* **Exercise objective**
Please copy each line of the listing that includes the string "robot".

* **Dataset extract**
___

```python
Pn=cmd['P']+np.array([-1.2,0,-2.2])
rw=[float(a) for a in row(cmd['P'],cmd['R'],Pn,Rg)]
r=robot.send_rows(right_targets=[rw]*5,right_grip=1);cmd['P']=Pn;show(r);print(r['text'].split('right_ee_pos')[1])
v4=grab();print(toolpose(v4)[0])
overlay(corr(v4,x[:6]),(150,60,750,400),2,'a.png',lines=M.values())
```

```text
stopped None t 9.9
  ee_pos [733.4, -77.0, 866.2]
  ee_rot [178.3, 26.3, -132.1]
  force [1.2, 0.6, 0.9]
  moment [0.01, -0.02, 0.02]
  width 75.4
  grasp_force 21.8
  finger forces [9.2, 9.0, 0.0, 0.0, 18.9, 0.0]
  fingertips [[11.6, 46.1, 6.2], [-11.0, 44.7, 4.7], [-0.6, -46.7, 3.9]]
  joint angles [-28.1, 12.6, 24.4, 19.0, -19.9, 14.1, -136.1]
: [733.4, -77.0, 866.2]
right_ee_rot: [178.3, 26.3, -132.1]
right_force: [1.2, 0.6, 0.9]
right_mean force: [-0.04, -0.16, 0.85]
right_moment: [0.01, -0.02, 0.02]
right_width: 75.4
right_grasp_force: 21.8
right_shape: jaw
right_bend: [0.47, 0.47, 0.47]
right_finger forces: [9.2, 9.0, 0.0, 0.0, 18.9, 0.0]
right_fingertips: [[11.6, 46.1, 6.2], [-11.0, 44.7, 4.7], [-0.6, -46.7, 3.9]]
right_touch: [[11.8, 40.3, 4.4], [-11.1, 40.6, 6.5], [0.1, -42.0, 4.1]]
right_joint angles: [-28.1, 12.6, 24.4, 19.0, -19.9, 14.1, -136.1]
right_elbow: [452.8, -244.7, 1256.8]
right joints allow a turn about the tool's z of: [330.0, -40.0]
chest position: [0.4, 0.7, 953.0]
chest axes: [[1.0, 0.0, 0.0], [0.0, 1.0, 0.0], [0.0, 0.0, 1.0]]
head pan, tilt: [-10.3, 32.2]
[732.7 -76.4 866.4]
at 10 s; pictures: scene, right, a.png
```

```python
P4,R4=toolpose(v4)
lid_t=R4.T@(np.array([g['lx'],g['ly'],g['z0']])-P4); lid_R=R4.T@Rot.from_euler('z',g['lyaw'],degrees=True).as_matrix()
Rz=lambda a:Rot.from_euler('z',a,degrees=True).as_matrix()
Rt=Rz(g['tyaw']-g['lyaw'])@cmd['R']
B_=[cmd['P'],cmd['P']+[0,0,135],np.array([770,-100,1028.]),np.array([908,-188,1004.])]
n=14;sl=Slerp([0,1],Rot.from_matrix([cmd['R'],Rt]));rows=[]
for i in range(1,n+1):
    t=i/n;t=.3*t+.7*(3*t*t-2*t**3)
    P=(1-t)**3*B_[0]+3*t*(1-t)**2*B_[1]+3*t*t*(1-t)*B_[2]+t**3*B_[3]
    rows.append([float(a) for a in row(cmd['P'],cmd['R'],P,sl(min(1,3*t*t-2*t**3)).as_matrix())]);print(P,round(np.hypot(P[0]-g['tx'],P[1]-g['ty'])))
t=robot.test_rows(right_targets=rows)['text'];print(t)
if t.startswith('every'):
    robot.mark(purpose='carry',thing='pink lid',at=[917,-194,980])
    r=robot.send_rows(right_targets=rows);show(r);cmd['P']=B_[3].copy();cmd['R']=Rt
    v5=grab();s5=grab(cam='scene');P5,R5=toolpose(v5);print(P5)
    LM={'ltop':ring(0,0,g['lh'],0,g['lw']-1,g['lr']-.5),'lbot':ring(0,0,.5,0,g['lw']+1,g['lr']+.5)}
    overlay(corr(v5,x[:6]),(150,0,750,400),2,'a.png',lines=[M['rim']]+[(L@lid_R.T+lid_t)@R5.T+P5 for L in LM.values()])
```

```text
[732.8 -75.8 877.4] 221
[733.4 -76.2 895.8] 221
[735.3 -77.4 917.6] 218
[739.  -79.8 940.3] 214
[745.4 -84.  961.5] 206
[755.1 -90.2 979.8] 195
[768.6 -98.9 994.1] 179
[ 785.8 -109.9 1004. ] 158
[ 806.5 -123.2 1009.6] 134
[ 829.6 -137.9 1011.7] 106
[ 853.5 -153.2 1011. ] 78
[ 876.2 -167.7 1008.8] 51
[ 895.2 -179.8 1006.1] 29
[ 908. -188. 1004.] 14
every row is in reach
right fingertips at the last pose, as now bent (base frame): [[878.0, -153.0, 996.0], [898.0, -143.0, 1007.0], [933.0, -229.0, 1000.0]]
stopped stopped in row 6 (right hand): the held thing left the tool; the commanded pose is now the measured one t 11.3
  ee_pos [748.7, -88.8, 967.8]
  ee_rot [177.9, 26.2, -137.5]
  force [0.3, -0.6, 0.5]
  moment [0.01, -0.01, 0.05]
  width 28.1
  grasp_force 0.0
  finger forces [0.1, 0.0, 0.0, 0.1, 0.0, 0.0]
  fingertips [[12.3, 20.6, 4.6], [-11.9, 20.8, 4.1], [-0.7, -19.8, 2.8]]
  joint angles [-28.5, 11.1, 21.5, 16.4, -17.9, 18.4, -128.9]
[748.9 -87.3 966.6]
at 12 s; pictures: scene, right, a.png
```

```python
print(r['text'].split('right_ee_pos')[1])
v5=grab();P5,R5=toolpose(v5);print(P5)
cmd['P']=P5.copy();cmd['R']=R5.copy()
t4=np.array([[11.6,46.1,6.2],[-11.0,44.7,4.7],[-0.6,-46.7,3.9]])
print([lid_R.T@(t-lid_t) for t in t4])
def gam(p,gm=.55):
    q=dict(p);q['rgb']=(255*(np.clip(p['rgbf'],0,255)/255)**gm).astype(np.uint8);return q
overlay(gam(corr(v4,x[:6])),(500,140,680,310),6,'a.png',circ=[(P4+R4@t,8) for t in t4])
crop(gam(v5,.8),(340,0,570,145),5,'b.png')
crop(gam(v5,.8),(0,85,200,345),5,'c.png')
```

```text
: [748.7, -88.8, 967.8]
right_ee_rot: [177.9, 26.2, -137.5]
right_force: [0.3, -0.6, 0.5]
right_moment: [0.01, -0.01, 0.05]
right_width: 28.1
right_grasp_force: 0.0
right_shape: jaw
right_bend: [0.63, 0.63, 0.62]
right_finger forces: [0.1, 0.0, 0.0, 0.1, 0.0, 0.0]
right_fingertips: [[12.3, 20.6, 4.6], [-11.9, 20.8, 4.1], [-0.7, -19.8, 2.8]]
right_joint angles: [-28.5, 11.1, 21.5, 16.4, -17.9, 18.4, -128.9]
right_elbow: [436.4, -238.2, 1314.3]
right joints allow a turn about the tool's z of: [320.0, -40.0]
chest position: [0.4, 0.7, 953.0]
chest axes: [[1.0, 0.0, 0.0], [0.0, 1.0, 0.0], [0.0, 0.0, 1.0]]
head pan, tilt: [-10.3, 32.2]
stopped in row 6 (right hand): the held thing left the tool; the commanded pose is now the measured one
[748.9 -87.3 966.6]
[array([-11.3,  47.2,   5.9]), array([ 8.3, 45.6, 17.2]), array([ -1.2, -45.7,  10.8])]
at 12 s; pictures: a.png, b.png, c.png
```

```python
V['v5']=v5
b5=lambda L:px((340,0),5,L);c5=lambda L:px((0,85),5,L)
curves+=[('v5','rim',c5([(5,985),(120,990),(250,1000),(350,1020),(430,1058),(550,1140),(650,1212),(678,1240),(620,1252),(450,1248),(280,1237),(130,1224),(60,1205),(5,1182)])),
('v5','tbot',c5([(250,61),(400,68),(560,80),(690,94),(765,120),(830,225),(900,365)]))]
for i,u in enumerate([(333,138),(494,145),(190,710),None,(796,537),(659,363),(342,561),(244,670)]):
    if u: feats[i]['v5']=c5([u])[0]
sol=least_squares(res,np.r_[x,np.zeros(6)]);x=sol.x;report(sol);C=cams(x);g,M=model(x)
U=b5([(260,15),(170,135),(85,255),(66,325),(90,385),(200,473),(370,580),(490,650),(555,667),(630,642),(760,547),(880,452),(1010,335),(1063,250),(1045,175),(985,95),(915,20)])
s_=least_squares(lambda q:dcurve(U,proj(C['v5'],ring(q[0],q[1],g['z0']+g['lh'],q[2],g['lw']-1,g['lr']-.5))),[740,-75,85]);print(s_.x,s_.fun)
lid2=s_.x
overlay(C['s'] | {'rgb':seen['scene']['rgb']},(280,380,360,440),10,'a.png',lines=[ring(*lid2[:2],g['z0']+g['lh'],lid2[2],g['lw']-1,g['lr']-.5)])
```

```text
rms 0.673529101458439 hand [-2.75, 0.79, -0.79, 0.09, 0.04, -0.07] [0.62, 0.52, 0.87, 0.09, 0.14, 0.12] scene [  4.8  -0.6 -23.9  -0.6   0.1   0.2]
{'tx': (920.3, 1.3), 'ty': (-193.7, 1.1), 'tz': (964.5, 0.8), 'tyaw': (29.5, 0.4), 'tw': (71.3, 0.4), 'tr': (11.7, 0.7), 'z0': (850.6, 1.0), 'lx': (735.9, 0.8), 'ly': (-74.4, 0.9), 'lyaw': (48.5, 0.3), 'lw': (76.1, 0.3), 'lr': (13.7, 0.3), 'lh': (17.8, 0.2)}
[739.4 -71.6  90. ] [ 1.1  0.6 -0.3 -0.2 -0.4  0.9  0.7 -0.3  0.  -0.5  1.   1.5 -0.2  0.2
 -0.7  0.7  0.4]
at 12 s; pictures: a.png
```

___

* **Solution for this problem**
r=robot.send_rows(right_targets=[rw]*5,right_grip=1);cmd['P']=Pn;show(r);print(r['text'].split('right_ee_pos')[1])
t=robot.test_rows(right_targets=rows)['text'];print(t)
    robot.mark(purpose='carry',thing='pink lid',at=[917,-194,980])
    r=robot.send_rows(right_targets=rows);show(r);cmd['P']=B_[3].copy();cmd['R']=Rt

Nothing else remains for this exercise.